The Turning Point

Stephanie Prosenjak, a former cheerleader for the Denver Broncos, has something few entrepreneurs can claim: a Super Bowl ring. "I was right in front of John Elway when he leapt into the end zone," she says, referring to the Broncos' quarterback and the team's 1998 win. Now Cherry Creek Dance, the $1 million, three-employee Denver company she owns with her husband, Lee, needs to take a leap of its own. Says Lee: "We've really outgrown our space and we're renting, which drives me crazy."




  To help Cherry Creek Dance expand, BusinessWeek SmallBiz turned to Robert W. Hochstadt, CPA and director of GHP Financial Group in Denver, and Matthew J. Kelley, CFP and president of Gold Medal Waters in Boulder.

Both advisers think buying a building is a good move for the company, which has $61,000 in credit-card debt and total assets of $275,000. Owning would increase Cherry Creek's value and replace its $8,600 monthly rent with a partially tax-deductible mortgage payment, says Hochstadt. Last year the company generated $286,000 in pretax income for its owners. "With net income in that range," Kelley says, "they need to be thinking about how to offset taxes."
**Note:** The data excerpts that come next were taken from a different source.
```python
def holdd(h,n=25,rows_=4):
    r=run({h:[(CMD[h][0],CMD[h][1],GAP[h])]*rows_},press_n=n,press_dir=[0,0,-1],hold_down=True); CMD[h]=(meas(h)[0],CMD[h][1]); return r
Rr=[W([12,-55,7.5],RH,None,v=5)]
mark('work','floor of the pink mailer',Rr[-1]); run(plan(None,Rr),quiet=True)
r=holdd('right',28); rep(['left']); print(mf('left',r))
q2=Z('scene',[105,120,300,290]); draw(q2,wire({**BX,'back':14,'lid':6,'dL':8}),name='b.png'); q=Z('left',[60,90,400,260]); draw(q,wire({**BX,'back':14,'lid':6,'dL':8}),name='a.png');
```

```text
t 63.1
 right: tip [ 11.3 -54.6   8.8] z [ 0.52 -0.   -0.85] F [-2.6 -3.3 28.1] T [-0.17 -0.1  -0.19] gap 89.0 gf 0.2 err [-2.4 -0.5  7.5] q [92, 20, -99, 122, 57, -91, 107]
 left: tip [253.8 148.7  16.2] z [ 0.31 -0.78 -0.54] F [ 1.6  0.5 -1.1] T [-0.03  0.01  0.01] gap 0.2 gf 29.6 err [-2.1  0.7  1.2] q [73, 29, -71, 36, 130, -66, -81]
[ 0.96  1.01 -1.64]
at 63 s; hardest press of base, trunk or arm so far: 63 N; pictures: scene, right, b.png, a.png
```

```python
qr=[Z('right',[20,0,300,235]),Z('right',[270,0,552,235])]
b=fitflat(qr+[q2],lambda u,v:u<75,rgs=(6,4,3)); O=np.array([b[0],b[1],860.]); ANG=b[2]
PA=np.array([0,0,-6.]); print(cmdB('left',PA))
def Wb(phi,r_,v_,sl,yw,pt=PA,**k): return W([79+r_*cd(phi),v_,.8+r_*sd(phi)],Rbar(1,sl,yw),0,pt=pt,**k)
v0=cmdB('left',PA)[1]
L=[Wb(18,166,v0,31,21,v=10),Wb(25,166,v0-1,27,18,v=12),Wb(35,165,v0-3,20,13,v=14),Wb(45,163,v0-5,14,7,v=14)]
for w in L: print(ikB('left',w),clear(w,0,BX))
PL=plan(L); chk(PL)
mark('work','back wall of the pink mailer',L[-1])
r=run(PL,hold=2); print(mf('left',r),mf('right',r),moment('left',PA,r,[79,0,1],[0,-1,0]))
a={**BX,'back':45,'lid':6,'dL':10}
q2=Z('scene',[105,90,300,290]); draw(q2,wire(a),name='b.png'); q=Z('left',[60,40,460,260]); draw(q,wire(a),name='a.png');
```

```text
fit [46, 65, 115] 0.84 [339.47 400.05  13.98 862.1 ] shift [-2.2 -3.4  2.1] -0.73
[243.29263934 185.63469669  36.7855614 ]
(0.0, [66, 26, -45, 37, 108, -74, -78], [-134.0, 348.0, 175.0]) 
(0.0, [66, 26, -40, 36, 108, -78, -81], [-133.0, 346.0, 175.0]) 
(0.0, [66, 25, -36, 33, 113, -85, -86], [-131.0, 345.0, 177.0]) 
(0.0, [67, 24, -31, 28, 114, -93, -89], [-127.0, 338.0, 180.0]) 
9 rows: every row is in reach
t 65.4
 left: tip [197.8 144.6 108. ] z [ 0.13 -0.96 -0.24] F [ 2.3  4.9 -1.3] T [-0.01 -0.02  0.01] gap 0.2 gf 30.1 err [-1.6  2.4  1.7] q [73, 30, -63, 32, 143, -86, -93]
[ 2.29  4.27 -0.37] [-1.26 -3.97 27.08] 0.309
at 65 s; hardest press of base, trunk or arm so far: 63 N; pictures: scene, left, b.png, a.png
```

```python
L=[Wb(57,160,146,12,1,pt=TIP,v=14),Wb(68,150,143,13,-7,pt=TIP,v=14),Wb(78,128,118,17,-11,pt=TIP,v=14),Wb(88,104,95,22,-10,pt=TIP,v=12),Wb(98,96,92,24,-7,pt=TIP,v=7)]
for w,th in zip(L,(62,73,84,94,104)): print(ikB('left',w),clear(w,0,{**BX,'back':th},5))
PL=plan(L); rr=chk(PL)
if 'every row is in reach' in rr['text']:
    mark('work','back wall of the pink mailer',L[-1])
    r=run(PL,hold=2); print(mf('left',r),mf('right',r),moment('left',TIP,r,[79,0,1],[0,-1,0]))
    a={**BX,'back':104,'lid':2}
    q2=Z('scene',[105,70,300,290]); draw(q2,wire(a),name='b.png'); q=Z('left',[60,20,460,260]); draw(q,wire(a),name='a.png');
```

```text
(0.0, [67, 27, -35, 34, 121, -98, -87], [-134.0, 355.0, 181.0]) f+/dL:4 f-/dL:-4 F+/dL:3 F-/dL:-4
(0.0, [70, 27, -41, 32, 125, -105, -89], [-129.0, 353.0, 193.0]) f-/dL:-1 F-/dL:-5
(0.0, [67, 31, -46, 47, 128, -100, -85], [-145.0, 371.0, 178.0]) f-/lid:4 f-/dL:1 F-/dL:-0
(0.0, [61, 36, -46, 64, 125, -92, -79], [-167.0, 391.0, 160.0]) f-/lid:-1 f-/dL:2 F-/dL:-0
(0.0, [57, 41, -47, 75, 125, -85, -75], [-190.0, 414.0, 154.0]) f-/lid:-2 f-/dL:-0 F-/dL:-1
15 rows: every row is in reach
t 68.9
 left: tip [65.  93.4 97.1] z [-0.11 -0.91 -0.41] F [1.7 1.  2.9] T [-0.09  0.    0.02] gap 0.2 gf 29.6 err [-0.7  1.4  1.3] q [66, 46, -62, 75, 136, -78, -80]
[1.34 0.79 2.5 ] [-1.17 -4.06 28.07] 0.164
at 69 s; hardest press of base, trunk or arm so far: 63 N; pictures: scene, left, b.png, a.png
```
Lee has been looking at buildings from $1.5 to $5 million. "I'd get him to zero in on a smaller range," says Kelley. With buildings in the Cherry Creek neighborhood fetching about $400 to $500 a square foot, notes Hochstadt, they would have to spend $4.5 million for the 10,000 square feet they want. With a Small Business Administration loan that lets them put down 10%, the downpayment of $450,000 dwarfs the $268,000 in their savings account. And the monthly payments, about $32,000, could overwhelm them.

To come up with the money, Lee is considering taking equity out of apartment buildings he owns in Ohio. Bad idea, the advisers say. "He should be creating the downpayment out of savings, not leveraging off other properties," says Hochstadt. Instead, he advises the couple to look for a building priced under $2 million, "even if it is located outside Cherry Creek," which would bring monthly payments closer to $11,000.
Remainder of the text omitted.